ASIL SİNEMA DETAYLARDAN OLUŞUR
Yönetmen Can Ulkay genellikle savaş ve tarihi filmlere eğiliyor. Bu büyük olayların küçük çaplı önemli detaylarını mercek altına alıyor. Kendisine bunu özellikle mi benimsediğini soruyorum. Kendisi bu sorumu şöyle yanıtlıyor: “Asıl sinema detaylardan oluşuyor ve ben bu detayları çok önemsiyorum. Gerçek hikâye, tarihi olaylar, savaşlar ya da gerçek olmayan yaratılmış/yazılmış hikâyeler bir filmin omurgasını oluşturur. Yani hikâyenin nasıl başlayıp nasıl biteceği bu omurgaya yerleştirilir. Detaylar ise sinemadır. Çünkü anlatacağınız her şey, göstereceğiniz her resim bu detaylarda saklıdır. Sadece detaylarla tüm duyguyu ve fikri anlatma şansınız var. Detaylarda Filmi ve senaryoyu oluşturuyorsunuz. O omurgaya yerleştirdiğiniz her doğru detay o filmi yaratmanıza neden oluyor. Benim filmlerimde bu detayları hep göreceksiniz. Çünkü hikâyemiz zaten belli, iyi çalışılmış detaylar ile filmi inci gibi işleyerek iyi bir film haline getiriyorsunuz. Yaptığımız filmlerin hikâyesi zaten çok büyük oluyor. Ama içinden küçük bir hikâye yakalayıp onunla filmi anlatmak doğru sinema yapmaktır. Sonuç olarak yaptığımız filmlerle ilgili, gerçek hikâye, esinlenilmiş hikâye, kurgulanmış hikâye anlatımlarımızı herkesin şöyle değerlendirmesini istiyorum: Yaşanmış olaylardan ilham alınarak ya da esinlenilerek beyazperdeye aktarılmış yapımların, birebir tarihi yansıtmasını beklemek sanatsal olarak alacağımız zevke gölge düşürür.
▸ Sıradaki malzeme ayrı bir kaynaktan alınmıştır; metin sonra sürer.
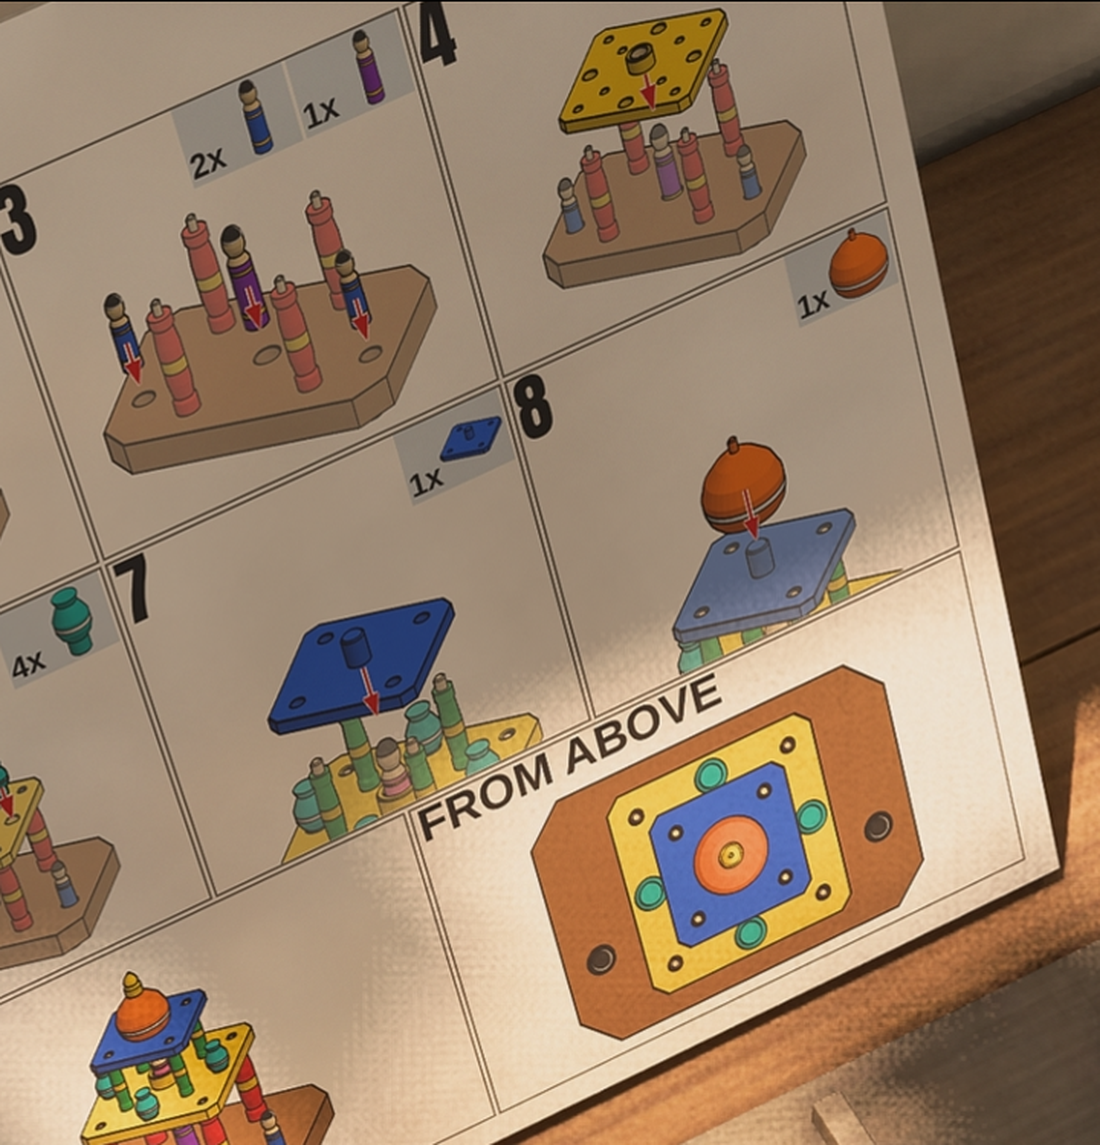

Geçmişi bugüne taşıyan tarihi filmlerden; yaklaşık 2/3 saat gibi kısa bir süre içinde; üzerinde kimi zaman ciltlerce yazılan olayları tüm boyutlarıyla ele alması olanaksızdır. Konusu itibariyle yaşanmış olaylardan ilham alan filmler izleyiciye ‘pencere’ açar. Bizim de izleyiciye anlatmak istediğimiz ve izleyicilerimizden anlamalarını istediğimiz budur.